Kinetic energy of the electron, E_k = 120 eV

Planck’s constant, h = 6.6 × 10⁻³⁴ Js

Mass of an electron, m = 9.1 × 10⁻³¹ kg

Charge on an electron, e = 1.6 × 10⁻¹⁹ C

(a) For the electron, we can write the relation for kinetic energy as:

`"E"_"k" = 1/2"mv"^2`

Where,

v = Speed of the electron

∴ `"v"^2 = sqrt((2"eE"_"k")/"m")`

= `sqrt((2 xx 1.6 xx 10^(-19) xx 120)/(9.1 xx 10^(-31)))`

= `sqrt(42.198 xx 10^12)`

= 6.496 × 10⁶ m/s

Momentum of the electron, p = mv

= 9.1 × 10⁻³¹ × 6.496 × 10⁶

= 5.91 × 10⁻²⁴ kg m s⁻¹

Therefore, the momentum of the electron is 5.91 × 10⁻²⁴ kg m s⁻¹_.

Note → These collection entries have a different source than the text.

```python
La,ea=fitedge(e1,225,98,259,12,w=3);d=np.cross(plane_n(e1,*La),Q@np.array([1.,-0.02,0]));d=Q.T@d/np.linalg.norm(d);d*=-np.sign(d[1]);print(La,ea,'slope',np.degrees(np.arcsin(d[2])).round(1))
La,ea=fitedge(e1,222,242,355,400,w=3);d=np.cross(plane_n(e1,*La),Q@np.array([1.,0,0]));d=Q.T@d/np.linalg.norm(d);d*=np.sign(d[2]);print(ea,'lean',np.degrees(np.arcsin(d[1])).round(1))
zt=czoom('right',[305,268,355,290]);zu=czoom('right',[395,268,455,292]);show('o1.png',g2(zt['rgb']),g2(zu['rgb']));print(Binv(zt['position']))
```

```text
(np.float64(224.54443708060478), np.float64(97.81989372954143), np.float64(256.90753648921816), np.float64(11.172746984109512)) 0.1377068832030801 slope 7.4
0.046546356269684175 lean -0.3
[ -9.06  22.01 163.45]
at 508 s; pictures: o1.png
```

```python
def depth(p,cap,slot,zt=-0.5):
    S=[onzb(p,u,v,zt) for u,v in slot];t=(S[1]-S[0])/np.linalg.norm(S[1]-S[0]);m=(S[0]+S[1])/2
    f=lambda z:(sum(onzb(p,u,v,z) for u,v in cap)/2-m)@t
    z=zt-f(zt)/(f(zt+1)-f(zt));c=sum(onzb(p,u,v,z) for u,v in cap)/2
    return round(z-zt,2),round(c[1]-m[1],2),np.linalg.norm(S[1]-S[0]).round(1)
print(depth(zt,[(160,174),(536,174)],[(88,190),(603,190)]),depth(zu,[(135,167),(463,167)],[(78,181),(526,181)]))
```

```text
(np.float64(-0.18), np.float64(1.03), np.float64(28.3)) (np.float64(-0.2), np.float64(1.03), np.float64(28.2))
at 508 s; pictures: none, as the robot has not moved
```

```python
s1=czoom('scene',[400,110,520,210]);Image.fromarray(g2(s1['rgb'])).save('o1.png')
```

(b) Speed of the electron, v = 6.496 × 10⁶ m/s

(c) De Broglie wavelength of an electron having a momentum p, is given as:

`lambda = "h"/"p"`

= `(6.6 xx 10^(-34))/(5.91 xx 10^(-24))`

= 1.116 × 10⁻¹⁰ m

= 0.112 nm

Therefore, the de Broglie wavelength of the electron is 0.112 nm.